Watch India Sasha explain the science behind those family fights!
India: Is it just me? …Or do you ever feel like the adults in your life just aren't on your wavelength? Like, I used to question whether it was normal how much me and my parents wouldn't understand each other.
Well let me just say, don't worry, it is normal! Our teenage years are the bridge between being a child who needs our parents for everything to being a fully independent adult. Which means we get stuck in this weird push and pull between wanting to feel comforted and looked after and wanting to be free and independent.
To help us move away from relying on our parents and our carers our brain pushes us towards peer-to-peer relationships. That's why we prefer to spend more time with our friends.
I mean, I definitely loved a good party. But to the adults in our lives, it can feel like we're rebelling against them, leading to lots of little arguments or even full-blown screaming matches. And yes, okay, we do just want the freedom to do what we want, but part of our brain still cares what our parents and carers think.
Look, getting more freedom as you grow up is actually really important for your development, setting you up to stand on your own two feet. But remember you deserve respectful relationships and so do the adults in your life, So check out our our tips and advice below.
Most teenagers argue with their parents or carers at least at some point during their teen years, but have you ever wondered why?
In the teen brain, the pre-frontal cortex – the part responsible for social processing – is still developing.
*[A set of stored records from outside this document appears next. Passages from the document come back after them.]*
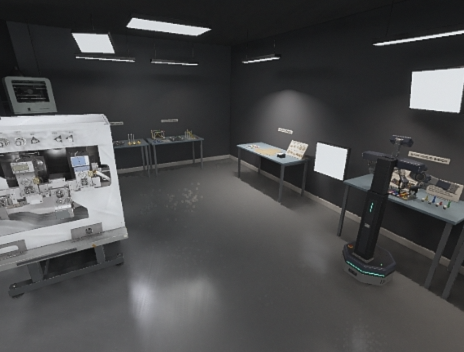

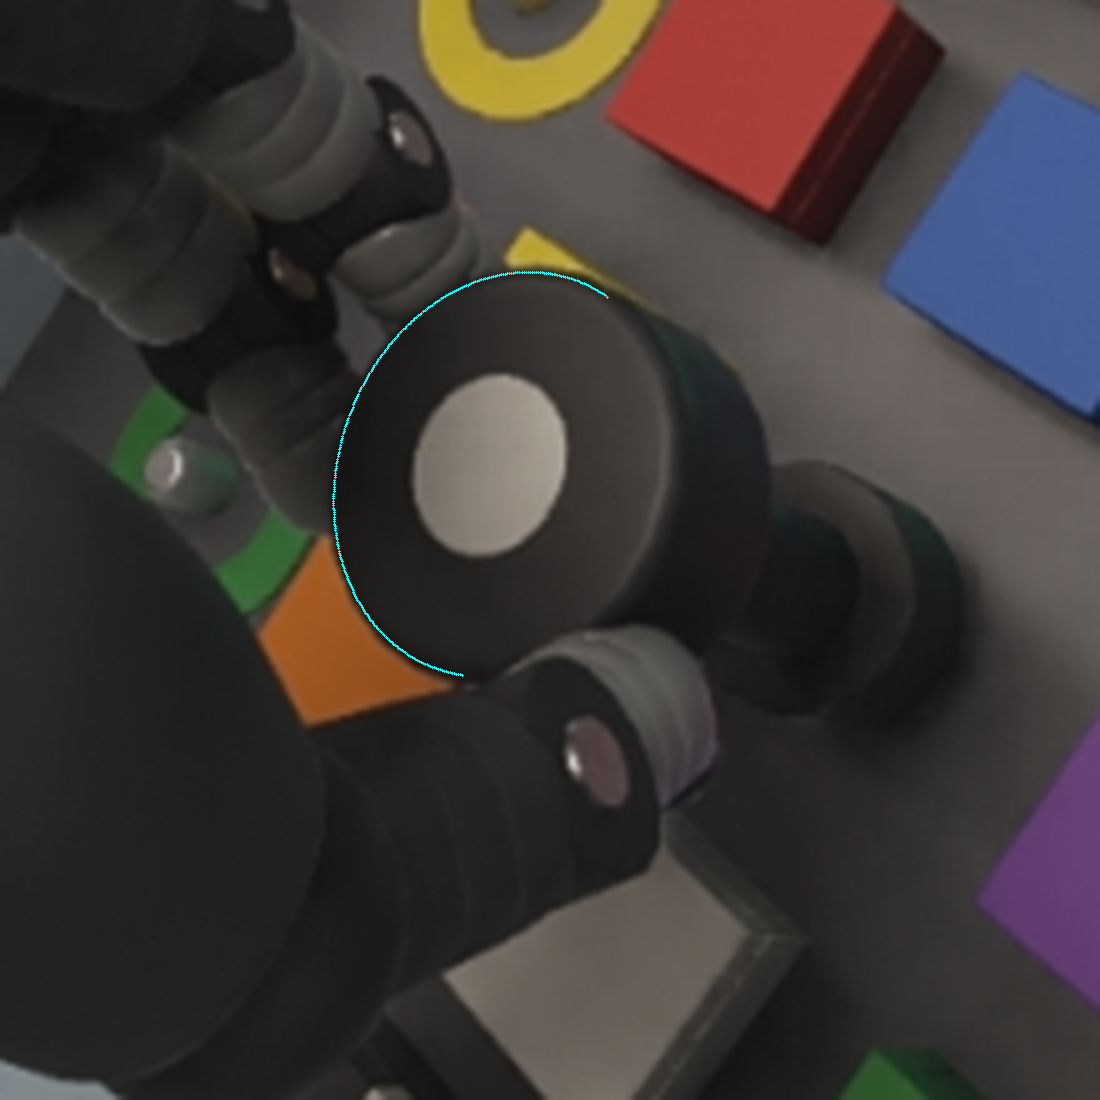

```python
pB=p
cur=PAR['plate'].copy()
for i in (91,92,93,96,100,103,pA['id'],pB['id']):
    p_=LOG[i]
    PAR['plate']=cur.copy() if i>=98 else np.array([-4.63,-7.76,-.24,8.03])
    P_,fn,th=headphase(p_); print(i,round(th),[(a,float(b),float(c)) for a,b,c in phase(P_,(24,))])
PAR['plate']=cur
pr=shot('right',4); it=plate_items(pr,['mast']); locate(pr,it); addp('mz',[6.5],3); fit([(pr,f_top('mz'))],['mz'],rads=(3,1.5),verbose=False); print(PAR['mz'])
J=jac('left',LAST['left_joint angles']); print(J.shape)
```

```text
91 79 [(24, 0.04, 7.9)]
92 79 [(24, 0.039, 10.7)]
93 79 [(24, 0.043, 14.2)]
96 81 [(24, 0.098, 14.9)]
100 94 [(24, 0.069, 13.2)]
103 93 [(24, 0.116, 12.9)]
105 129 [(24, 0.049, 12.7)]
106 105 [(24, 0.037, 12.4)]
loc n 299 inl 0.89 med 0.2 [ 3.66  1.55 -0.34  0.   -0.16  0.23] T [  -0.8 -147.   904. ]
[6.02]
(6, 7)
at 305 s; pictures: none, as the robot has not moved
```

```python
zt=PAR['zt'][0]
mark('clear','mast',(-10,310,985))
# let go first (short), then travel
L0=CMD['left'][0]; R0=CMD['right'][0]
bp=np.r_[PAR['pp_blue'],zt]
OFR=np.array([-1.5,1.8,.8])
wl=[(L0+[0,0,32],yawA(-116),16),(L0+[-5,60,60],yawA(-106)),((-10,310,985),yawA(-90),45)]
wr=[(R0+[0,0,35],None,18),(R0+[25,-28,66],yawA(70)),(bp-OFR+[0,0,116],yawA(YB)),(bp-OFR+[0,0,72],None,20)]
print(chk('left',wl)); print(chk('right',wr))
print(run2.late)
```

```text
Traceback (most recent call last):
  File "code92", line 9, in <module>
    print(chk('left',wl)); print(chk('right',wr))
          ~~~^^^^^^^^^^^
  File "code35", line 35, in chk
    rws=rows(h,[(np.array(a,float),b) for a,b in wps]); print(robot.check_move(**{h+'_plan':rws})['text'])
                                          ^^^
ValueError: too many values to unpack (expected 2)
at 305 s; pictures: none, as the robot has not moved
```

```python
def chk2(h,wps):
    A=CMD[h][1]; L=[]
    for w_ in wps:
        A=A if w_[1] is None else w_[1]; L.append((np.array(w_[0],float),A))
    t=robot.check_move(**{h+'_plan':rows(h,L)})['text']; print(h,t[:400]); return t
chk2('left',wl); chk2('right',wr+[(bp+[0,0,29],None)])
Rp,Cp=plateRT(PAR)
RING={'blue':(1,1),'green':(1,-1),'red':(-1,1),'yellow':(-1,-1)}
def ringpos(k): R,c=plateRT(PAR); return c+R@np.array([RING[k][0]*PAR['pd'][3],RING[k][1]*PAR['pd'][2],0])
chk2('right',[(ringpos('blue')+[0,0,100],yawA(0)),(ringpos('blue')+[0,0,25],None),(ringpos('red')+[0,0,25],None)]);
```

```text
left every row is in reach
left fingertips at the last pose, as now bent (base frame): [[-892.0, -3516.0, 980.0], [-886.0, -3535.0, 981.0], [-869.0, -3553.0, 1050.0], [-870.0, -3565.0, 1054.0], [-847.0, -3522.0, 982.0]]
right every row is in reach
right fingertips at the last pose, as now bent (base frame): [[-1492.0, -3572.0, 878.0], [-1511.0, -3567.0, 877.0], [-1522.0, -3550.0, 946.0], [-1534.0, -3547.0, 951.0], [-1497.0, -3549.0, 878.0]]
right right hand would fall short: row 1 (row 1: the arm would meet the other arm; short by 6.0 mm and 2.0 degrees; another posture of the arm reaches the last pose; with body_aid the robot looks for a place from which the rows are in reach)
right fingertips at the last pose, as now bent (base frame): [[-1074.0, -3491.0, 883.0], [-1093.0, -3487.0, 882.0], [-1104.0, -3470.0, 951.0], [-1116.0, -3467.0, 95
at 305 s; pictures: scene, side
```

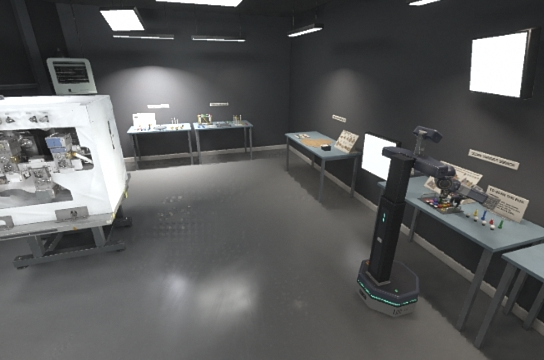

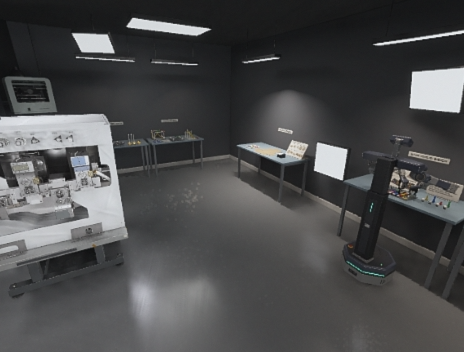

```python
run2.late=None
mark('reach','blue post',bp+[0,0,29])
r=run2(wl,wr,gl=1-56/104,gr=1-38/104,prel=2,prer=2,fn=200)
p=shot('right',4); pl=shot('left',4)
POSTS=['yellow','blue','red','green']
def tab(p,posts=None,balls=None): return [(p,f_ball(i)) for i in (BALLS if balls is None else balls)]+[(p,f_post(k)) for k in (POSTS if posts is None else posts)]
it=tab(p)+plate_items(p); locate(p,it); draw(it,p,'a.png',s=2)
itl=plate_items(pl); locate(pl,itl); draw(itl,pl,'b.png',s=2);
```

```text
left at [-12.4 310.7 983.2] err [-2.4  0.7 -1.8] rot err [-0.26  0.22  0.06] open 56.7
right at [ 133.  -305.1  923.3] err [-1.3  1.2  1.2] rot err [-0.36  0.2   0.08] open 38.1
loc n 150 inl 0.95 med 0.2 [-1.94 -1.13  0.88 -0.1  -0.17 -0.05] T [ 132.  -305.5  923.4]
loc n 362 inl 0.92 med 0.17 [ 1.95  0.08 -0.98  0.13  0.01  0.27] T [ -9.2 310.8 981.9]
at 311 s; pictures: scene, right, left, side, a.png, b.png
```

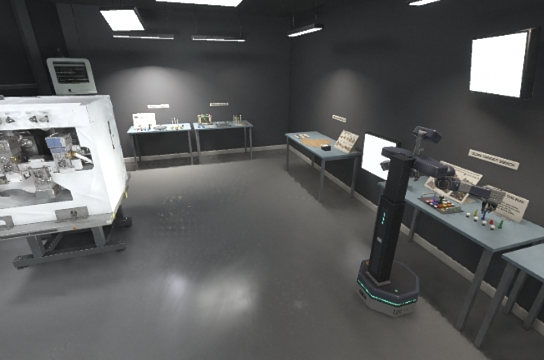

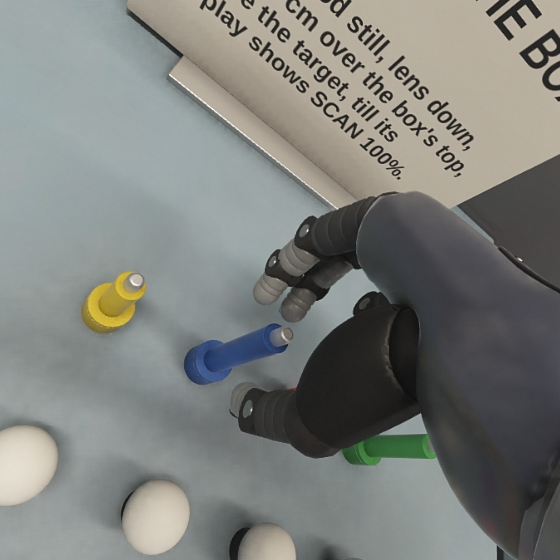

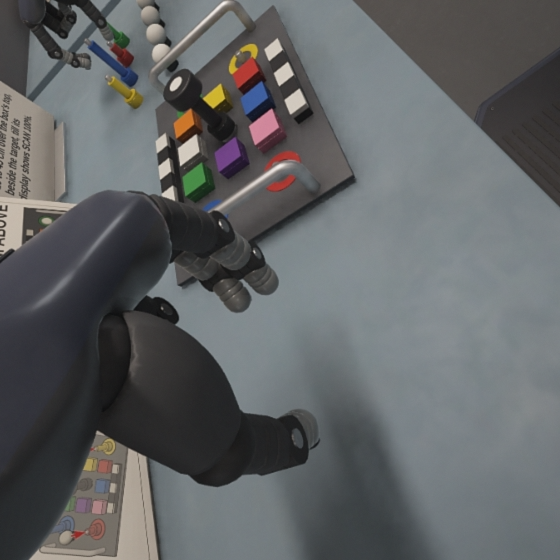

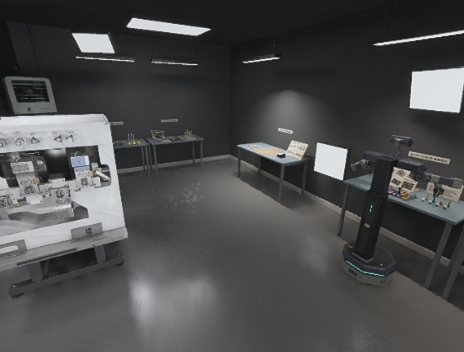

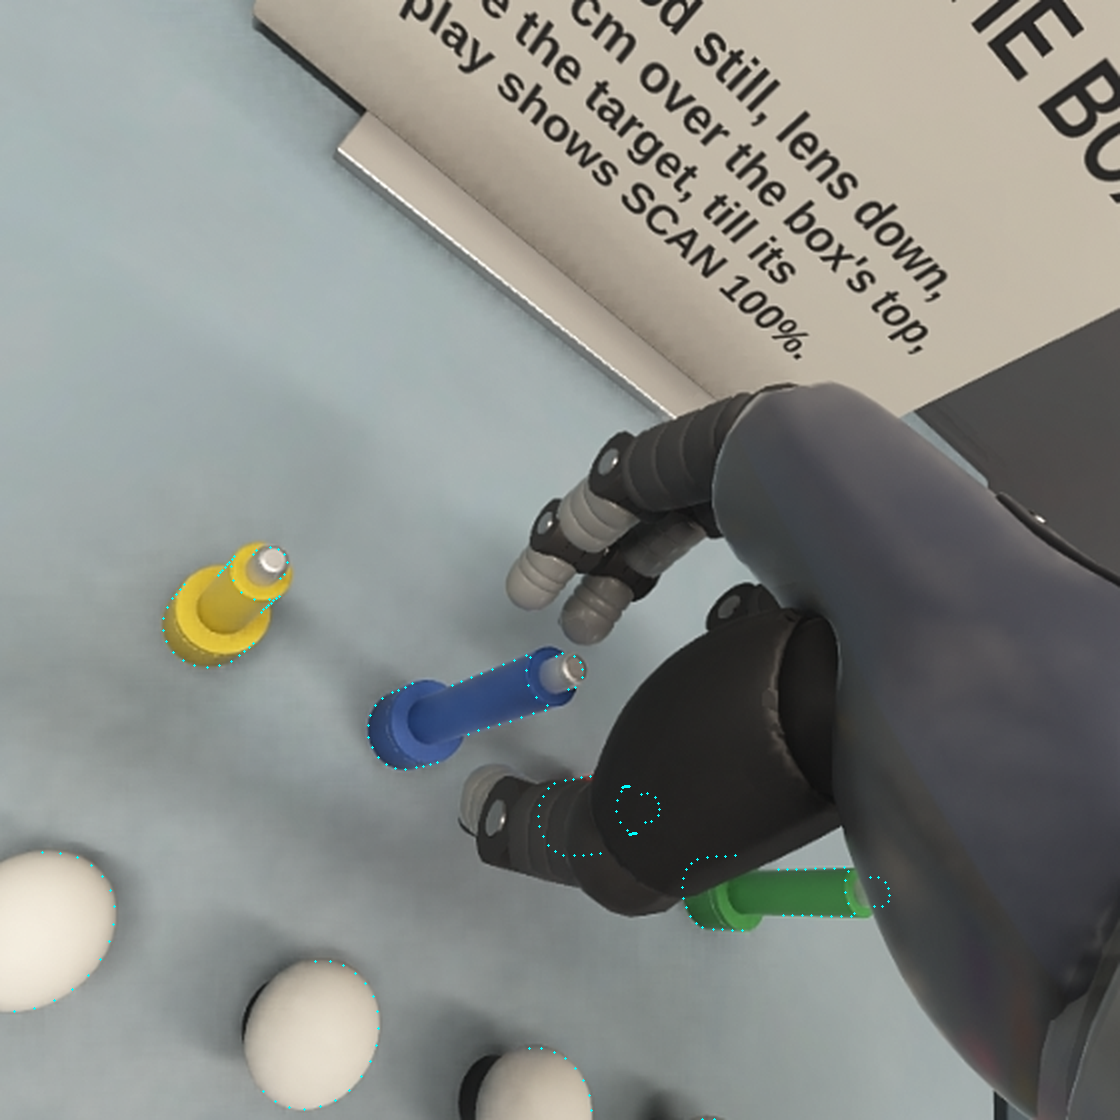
During this time, you may find yourself wanting to spend more time with your peers and less time with your parents or caregivers. This is because your brain is driving you towards independence as you move towards adulthood.
You might also find yourself acting more impulsively or emotionally during your teenage years – the pre-frontal cortex is also responsible for the more rational and logical type of thinking. There may be challenges and even conflict with your family as you go through your teenage years and begin to move towards independence.
This is natural and part of healthy development and there are some things you can do to help navigate those turbulent teen waters. Here are some videos to help you, along with some words of wisdom from psychologists Dr Glenn Mason and Dr Tara Porter.
Why don't my family get me?
The transition from childhood to adulthood can be difficult for both you and your family. As psychologist Glenn says,
“It can be a challenging time for your family, as you become more independent, and [your parents and carers] can find themselves in a conflict between letting you go and trying to protect and keep you safe. This can be frustrating for you, and because of that, you will likely be communicating with your family from an emotional state. Therefore, your responses are more likely to be reactive rather than from a place of reflection, with insight and perspective.”
Glenn suggests to help manage conflicts during this time, you could try a technique which is known in cognitive behavioural therapy as the STOPP method.
What is the STOPP method?
The STOPP method is a series of steps you can take to try to help you calm down and get some space from conflicts you may be having.
S – Stop and take a moment.
T – Take a breath. This will help regulate your nervous system, which impacts your emotions.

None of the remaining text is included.